The Port of Rotterdam has announced that container cargo from Africa, the Middle East, India and Pakistan will only be collected via the Secure Chain in the Port of Rotterdam.

From 1 October 2024, major shipping lines will no longer issue PIN codes.

Containers from these sailing areas will always be released via the new approach. Only hauliers, rail operators and barge operators previously authorised via the Secure Chain will be able to access the terminals.

The introduction for the regions of Africa, the Middle East, India and Pakistan constitutes the third phase in the rollout of the Secure Chain in Rotterdam. The new approach has already been in use for container cargo from Latin America since 1 April. North America will follow on 1 July.

The process of connecting companies with cargo from this sailing area is proceeding smoothly, according to the port. Ultimately, the Secure Chain will be used for the release of containers from all shipping areas.

All the major deepsea shipping lines have adopted the Secure Chain: CMA CGM, COSCO Shipping, Evergreen, Hapag-Lloyd (via Secure Container Release), HMM, Maersk, Marfret, MSC, ONE, OOCL, Yang Ming and ZIM.

READ: Port of Rotterdam introduces Secure Chain

Since its launch, almost 275,000 containers have been handled via the Secure Chain. Approximately 950 shippers/ship agents and 800 inland operators have already adopted the new, secure operational approach.

The initiative for connecting to the Secure Chain lies with the shipping lines; they will each approach their customers individually. Shippers and ship agents who do not want to wait can also proactively contact their shipping line. Doing so means they are immediately assured of a secure and reliable operational approach.

READ: Port of Rotterdam appoints new representative in Southwest Germany

The Secure Chain is a cooperation between the business community and authorities to digitally boost the resilience of the port logistics processes.

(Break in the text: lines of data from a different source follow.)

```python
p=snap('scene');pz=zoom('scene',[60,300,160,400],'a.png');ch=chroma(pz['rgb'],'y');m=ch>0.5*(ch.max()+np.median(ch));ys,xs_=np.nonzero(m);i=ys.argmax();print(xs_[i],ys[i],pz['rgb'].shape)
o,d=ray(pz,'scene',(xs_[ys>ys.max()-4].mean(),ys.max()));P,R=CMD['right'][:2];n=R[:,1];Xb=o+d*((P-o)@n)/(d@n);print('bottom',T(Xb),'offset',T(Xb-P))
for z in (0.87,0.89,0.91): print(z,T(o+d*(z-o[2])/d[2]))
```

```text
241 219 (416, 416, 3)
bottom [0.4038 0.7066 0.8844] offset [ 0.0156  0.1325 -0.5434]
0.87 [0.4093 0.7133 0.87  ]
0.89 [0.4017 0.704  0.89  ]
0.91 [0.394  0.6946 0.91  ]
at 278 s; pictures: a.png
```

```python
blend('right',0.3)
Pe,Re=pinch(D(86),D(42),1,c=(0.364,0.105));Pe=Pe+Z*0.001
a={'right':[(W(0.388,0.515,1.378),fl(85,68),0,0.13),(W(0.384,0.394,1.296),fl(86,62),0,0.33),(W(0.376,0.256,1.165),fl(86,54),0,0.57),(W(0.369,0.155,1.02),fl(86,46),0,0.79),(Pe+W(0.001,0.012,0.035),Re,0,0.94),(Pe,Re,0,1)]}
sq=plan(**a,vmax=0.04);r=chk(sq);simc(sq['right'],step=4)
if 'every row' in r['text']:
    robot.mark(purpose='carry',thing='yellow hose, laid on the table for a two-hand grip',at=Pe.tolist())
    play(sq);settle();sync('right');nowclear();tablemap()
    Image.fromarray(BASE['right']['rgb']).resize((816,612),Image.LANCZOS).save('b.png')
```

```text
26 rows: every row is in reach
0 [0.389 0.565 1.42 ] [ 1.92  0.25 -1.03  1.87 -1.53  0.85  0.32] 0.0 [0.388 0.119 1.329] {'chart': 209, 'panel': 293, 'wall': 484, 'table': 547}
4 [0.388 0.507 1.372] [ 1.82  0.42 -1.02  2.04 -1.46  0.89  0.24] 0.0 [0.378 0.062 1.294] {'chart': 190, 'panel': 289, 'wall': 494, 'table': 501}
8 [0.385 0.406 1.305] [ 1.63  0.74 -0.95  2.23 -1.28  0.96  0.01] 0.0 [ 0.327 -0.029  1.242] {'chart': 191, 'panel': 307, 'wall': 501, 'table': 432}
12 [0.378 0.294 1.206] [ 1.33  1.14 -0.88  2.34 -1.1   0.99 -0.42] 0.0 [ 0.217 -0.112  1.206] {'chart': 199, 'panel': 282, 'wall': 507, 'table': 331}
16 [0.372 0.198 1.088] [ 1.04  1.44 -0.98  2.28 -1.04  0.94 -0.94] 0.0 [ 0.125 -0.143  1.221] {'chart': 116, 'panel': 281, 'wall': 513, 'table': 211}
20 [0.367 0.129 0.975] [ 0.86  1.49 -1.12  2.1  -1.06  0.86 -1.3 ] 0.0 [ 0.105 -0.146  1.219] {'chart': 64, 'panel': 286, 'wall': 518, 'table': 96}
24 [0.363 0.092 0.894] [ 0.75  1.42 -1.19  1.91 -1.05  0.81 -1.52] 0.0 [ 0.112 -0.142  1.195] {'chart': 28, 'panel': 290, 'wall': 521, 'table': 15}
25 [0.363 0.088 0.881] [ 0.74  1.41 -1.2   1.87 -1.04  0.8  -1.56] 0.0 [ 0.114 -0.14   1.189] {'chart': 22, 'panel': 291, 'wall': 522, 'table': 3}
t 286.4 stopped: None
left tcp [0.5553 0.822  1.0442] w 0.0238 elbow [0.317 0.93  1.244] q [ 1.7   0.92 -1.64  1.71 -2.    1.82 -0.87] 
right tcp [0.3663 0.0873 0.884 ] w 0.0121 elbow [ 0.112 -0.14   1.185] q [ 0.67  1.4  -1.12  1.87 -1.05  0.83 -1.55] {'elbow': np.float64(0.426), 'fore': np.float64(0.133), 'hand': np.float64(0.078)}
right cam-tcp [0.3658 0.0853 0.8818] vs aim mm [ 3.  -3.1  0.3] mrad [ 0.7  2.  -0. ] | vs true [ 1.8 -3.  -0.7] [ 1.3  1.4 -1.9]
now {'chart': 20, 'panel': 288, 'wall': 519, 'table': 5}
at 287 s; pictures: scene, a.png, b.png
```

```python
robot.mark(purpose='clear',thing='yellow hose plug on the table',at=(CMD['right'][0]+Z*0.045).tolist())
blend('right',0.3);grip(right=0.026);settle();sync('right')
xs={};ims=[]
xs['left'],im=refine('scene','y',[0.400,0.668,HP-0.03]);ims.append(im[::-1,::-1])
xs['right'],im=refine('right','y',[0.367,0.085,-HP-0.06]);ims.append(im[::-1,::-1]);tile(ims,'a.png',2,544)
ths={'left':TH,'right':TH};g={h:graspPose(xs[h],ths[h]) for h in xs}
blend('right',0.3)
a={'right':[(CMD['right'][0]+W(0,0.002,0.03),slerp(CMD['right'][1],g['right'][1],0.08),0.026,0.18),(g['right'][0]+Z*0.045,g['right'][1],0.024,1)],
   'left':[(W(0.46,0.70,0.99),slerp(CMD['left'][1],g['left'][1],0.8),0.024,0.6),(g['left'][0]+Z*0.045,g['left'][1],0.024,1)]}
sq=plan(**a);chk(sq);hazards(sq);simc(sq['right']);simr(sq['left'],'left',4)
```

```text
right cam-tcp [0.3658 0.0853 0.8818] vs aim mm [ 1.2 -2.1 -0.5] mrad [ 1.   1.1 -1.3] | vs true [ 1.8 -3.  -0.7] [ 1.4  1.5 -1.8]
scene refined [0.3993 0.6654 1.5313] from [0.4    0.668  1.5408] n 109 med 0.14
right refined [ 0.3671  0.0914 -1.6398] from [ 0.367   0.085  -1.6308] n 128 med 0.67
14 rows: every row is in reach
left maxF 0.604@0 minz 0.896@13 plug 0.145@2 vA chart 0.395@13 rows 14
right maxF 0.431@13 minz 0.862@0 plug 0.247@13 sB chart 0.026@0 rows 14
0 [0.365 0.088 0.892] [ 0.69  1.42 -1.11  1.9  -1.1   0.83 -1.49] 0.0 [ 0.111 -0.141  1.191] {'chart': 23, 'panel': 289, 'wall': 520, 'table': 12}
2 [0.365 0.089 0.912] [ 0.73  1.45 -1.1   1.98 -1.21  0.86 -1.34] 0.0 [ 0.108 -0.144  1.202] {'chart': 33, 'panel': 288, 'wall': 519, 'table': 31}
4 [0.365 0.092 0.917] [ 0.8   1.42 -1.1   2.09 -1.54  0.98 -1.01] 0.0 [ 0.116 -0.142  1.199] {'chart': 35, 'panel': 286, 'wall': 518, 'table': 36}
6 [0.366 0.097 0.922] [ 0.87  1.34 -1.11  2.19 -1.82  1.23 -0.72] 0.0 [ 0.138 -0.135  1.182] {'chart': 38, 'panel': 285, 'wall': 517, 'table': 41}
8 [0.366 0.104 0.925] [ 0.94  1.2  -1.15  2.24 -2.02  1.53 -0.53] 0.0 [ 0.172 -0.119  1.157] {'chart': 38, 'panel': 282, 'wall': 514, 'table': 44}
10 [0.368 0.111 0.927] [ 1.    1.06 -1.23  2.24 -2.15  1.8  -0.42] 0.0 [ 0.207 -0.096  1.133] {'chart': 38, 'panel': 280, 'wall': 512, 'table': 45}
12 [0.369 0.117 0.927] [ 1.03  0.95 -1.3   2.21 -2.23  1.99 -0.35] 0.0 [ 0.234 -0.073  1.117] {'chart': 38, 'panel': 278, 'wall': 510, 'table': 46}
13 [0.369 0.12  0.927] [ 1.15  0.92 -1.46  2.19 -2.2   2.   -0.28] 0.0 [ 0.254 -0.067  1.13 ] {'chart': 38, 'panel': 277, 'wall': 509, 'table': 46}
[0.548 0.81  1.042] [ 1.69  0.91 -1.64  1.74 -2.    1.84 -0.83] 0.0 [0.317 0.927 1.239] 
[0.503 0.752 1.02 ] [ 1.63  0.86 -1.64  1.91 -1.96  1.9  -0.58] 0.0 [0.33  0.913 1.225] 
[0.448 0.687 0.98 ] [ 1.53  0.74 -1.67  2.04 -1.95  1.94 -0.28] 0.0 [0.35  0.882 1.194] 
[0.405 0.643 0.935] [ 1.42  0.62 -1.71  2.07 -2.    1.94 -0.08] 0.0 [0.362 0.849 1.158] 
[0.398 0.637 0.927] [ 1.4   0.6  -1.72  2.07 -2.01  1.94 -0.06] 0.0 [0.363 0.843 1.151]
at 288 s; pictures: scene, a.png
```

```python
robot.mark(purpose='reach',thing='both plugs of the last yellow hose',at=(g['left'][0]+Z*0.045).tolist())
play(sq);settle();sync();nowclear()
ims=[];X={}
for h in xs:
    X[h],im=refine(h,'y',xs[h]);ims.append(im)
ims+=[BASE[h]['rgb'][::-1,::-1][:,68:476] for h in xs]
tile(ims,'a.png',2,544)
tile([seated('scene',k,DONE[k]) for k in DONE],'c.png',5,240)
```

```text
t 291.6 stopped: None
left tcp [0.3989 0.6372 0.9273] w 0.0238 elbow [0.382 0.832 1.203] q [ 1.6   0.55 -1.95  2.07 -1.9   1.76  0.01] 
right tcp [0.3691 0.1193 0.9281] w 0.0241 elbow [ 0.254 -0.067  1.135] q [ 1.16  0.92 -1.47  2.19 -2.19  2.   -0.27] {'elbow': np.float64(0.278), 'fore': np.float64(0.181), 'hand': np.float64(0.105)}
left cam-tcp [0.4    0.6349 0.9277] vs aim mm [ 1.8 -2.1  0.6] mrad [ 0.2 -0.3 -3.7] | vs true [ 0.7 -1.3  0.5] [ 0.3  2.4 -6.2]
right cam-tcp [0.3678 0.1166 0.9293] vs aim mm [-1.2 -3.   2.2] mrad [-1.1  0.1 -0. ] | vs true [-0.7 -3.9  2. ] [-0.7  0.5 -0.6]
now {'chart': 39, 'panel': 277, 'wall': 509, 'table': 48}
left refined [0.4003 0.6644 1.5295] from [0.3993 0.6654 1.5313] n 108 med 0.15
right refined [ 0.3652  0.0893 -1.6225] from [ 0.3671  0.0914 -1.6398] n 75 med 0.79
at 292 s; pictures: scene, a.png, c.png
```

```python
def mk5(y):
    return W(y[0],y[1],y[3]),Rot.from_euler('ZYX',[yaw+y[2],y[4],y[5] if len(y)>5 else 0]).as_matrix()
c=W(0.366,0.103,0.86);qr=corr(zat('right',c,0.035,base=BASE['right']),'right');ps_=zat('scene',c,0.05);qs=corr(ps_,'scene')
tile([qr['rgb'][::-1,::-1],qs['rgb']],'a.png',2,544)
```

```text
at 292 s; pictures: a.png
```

One of its most significant components is the more secure and reliable release and collection of import containers in Dutch ports.

To a great degree, the Secure Chain works via the Port Community System of Portbase, the neutral logistics platform for the Dutch ports.

Last month, the Port of Rotterdam announced that Zeevonk II will construct an electrolyser on the Maasvlakte for converting wind farm energy to green hydrogen.